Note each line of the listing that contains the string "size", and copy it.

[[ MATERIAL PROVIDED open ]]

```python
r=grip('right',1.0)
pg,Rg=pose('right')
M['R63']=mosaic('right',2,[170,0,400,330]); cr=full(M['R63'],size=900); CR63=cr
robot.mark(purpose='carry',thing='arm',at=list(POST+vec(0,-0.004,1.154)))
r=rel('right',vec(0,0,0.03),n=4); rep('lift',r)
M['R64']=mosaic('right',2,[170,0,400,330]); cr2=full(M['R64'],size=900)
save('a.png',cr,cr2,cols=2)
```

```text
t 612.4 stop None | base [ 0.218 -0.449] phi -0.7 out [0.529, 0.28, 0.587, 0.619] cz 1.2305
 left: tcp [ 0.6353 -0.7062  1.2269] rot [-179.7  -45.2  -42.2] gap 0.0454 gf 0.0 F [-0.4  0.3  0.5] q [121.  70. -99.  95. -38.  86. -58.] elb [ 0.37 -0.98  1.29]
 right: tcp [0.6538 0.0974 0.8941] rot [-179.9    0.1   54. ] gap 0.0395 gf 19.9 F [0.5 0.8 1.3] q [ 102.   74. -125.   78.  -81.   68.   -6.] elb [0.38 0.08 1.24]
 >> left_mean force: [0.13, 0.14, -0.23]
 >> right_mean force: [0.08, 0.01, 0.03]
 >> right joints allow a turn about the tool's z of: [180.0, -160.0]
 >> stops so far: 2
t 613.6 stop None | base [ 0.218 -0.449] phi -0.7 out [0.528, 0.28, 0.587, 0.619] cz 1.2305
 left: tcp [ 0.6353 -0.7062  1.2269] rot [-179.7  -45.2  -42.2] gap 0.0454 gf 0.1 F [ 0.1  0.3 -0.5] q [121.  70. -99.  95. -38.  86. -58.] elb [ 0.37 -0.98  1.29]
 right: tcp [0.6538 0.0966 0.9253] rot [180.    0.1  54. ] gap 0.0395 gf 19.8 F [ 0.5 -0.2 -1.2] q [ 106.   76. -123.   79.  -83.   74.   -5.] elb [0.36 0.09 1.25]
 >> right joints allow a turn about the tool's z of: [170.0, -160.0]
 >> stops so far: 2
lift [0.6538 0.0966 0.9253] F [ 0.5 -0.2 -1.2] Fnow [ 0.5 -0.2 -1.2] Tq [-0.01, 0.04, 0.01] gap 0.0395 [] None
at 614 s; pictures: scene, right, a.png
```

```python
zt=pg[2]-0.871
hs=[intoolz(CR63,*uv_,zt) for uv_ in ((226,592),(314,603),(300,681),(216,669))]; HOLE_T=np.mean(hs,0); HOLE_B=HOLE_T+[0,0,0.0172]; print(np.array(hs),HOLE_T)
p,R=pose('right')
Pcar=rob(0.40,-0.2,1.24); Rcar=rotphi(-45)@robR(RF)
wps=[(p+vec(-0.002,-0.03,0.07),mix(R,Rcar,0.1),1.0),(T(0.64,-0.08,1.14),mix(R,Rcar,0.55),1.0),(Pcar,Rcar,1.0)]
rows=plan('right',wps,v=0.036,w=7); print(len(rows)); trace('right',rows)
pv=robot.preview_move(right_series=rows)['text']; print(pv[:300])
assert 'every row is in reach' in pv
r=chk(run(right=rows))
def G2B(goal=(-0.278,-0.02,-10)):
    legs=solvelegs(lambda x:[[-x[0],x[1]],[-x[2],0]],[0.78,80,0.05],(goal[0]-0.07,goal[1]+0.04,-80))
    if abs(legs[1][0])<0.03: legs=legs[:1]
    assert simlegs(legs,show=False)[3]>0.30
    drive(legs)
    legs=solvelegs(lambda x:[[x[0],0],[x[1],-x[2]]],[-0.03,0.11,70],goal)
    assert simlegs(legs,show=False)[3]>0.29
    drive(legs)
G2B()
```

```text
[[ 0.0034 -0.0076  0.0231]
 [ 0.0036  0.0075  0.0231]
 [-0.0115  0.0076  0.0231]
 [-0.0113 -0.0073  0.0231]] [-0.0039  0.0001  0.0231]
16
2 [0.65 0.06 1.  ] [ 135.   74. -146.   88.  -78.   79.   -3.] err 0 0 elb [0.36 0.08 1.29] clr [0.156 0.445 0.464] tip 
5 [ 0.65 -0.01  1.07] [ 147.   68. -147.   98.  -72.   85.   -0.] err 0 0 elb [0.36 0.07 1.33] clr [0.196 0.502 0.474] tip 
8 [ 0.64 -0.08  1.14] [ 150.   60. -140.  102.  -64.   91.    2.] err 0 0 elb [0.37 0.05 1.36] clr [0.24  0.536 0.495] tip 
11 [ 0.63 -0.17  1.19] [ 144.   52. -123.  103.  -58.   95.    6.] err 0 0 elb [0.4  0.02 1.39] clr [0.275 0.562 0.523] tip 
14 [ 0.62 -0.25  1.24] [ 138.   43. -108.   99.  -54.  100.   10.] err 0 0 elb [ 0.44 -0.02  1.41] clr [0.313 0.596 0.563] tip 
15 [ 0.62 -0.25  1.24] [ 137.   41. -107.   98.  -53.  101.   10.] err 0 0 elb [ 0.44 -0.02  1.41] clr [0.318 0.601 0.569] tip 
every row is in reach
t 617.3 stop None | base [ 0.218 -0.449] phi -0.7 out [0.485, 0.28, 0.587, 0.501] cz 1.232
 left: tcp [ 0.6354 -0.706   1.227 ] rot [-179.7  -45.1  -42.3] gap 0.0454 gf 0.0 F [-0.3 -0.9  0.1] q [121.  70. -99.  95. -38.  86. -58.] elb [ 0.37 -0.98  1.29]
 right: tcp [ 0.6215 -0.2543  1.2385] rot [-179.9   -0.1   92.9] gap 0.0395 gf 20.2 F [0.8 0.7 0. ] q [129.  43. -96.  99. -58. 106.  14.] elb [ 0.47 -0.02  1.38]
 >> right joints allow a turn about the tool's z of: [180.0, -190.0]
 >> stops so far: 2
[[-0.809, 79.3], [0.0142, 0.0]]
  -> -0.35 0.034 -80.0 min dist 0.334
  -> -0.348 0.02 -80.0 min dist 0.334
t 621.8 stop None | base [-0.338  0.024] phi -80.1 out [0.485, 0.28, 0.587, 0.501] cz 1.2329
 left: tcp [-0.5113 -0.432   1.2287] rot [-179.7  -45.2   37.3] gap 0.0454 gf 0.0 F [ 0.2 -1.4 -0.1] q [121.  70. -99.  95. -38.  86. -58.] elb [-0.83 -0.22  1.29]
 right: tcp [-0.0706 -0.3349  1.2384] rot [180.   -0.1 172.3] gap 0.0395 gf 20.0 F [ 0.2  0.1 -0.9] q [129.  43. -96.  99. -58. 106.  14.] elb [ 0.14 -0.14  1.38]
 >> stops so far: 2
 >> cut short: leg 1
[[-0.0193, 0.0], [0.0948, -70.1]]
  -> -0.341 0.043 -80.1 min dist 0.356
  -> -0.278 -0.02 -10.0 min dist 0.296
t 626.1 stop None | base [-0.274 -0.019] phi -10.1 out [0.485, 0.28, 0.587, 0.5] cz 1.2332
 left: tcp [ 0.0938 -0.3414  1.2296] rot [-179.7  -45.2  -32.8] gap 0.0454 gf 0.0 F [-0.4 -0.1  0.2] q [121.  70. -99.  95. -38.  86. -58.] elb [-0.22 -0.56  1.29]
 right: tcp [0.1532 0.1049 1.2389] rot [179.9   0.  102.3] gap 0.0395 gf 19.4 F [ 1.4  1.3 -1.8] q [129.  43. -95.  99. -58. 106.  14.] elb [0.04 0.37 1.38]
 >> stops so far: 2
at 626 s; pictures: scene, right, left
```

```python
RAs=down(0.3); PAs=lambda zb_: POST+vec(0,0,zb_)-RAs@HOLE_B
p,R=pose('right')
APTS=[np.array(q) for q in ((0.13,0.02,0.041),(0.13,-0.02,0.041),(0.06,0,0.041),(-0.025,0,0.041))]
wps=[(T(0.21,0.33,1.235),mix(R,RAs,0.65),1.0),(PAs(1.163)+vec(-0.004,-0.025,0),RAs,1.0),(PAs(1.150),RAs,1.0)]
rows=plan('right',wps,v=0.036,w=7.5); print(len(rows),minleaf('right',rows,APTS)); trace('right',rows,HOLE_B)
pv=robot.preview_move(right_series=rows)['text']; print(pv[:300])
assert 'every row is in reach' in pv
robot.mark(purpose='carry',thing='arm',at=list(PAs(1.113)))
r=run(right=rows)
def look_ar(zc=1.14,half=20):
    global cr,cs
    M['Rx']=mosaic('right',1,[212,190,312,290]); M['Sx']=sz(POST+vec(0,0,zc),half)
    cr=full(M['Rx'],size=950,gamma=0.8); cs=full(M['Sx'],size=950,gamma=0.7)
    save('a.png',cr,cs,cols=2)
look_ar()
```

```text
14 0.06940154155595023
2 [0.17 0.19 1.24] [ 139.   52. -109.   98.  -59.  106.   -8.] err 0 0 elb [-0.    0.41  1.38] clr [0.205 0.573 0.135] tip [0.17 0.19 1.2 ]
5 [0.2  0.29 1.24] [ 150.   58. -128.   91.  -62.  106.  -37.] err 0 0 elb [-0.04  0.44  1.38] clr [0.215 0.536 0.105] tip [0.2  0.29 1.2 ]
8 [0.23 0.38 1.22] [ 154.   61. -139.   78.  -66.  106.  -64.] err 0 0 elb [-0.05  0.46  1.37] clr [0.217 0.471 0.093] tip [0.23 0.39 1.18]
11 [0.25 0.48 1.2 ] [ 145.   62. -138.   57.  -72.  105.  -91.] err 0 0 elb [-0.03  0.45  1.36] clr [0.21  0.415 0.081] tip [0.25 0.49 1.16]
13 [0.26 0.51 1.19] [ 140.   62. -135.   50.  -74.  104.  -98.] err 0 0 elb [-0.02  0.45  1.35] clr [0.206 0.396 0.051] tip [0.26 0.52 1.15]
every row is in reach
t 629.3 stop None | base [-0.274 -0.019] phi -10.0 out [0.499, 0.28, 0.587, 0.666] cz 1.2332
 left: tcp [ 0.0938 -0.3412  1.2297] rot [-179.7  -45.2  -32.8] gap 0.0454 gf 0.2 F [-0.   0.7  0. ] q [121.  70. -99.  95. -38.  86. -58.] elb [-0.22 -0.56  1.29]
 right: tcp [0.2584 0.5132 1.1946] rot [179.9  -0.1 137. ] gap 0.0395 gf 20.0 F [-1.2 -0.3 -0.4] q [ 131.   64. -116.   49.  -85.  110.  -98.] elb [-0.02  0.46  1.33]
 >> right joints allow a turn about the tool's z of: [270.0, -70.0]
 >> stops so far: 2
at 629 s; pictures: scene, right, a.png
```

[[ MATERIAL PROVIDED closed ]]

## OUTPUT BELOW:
M['R63']=mosaic('right',2,[170,0,400,330]); cr=full(M['R63'],size=900); CR63=cr
M['R64']=mosaic('right',2,[170,0,400,330]); cr2=full(M['R64'],size=900)
    cr=full(M['Rx'],size=950,gamma=0.8); cs=full(M['Sx'],size=950,gamma=0.7)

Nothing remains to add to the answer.